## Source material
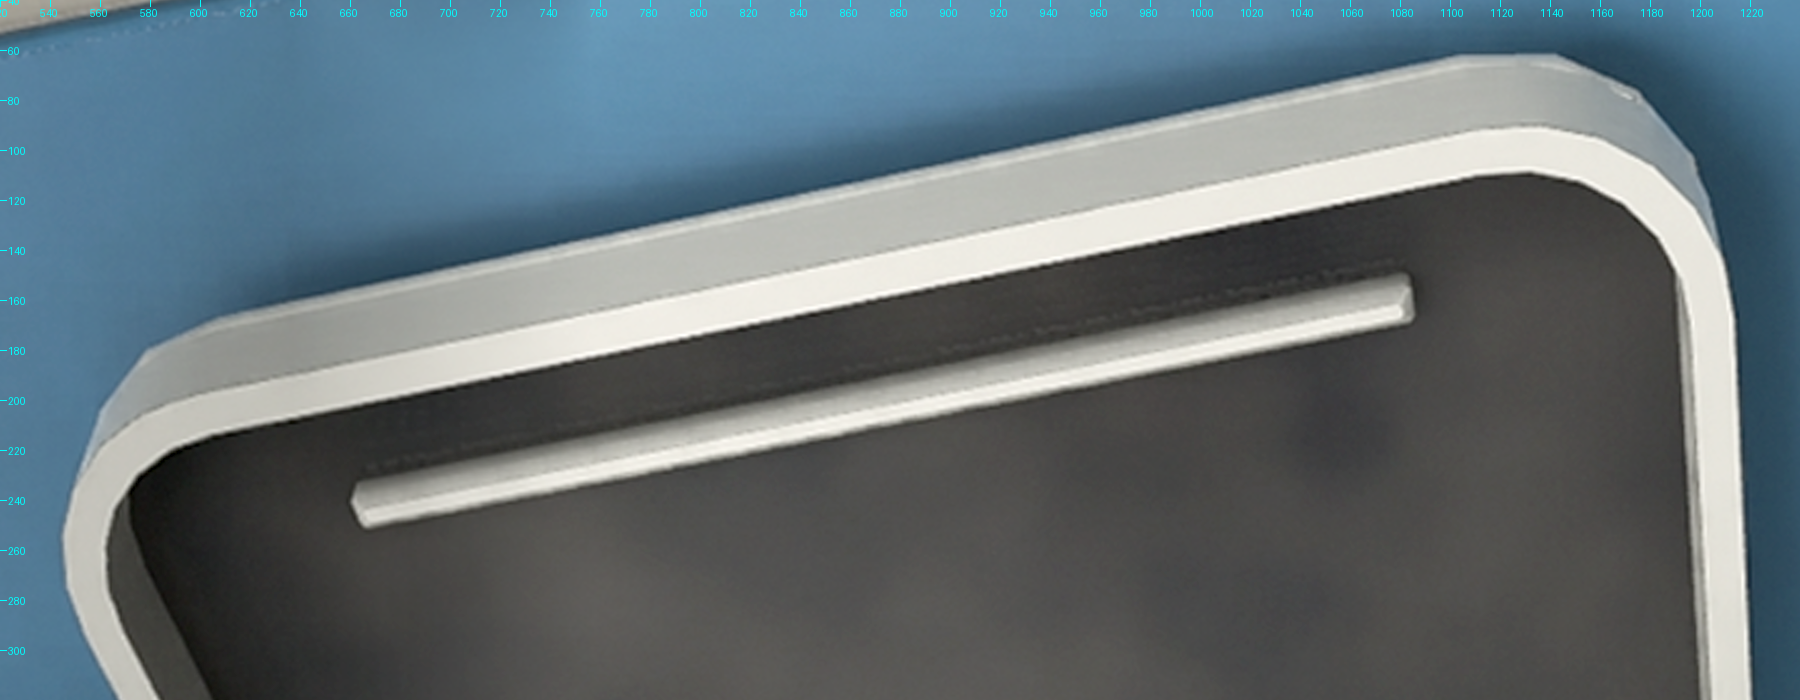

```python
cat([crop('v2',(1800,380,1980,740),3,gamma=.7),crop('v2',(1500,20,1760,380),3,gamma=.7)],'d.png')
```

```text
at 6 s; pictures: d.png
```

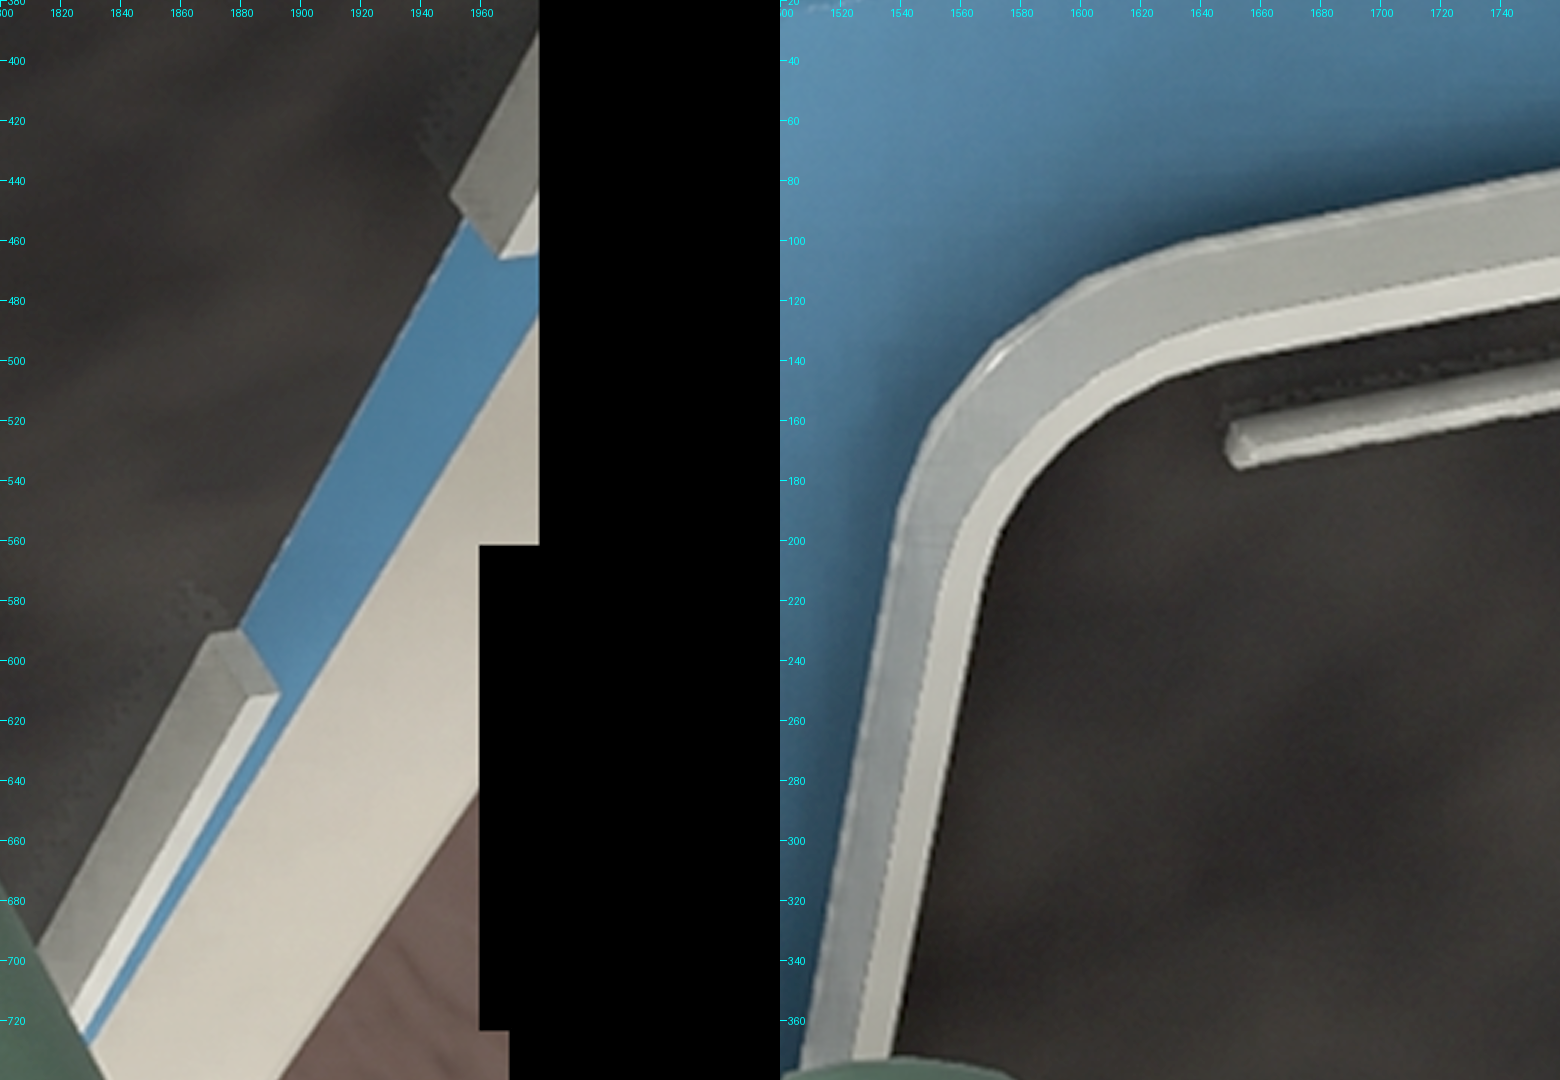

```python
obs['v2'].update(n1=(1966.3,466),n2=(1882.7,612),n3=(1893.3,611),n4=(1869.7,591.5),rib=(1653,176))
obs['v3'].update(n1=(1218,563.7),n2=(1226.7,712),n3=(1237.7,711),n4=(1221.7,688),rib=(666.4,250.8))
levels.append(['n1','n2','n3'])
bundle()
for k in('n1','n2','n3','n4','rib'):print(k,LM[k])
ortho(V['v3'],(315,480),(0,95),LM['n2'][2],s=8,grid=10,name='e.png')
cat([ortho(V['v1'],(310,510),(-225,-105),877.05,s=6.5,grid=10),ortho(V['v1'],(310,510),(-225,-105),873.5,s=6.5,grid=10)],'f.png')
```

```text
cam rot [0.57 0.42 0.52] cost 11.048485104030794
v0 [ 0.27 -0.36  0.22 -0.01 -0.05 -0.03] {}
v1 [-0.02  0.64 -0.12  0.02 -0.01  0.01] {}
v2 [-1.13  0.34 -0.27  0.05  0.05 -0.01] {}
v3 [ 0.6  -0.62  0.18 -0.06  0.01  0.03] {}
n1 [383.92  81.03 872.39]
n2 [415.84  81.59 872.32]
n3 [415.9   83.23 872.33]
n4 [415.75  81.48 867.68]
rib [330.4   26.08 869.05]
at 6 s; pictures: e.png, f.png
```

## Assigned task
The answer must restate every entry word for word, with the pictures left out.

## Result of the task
```python
cat([crop('v2',(1800,380,1980,740),3,gamma=.7),crop('v2',(1500,20,1760,380),3,gamma=.7)],'d.png')
```

```text
at 6 s; pictures: d.png
```


```python
obs['v2'].update(n1=(1966.3,466),n2=(1882.7,612),n3=(1893.3,611),n4=(1869.7,591.5),rib=(1653,176))
obs['v3'].update(n1=(1218,563.7),n2=(1226.7,712),n3=(1237.7,711),n4=(1221.7,688),rib=(666.4,250.8))
levels.append(['n1','n2','n3'])
bundle()
for k in('n1','n2','n3','n4','rib'):print(k,LM[k])
ortho(V['v3'],(315,480),(0,95),LM['n2'][2],s=8,grid=10,name='e.png')
cat([ortho(V['v1'],(310,510),(-225,-105),877.05,s=6.5,grid=10),ortho(V['v1'],(310,510),(-225,-105),873.5,s=6.5,grid=10)],'f.png')
```

```text
cam rot [0.57 0.42 0.52] cost 11.048485104030794
v0 [ 0.27 -0.36  0.22 -0.01 -0.05 -0.03] {}
v1 [-0.02  0.64 -0.12  0.02 -0.01  0.01] {}
v2 [-1.13  0.34 -0.27  0.05  0.05 -0.01] {}
v3 [ 0.6  -0.62  0.18 -0.06  0.01  0.03] {}
n1 [383.92  81.03 872.39]
n2 [415.84  81.59 872.32]
n3 [415.9   83.23 872.33]
n4 [415.75  81.48 867.68]
rib [330.4   26.08 869.05]
at 6 s; pictures: e.png, f.png
```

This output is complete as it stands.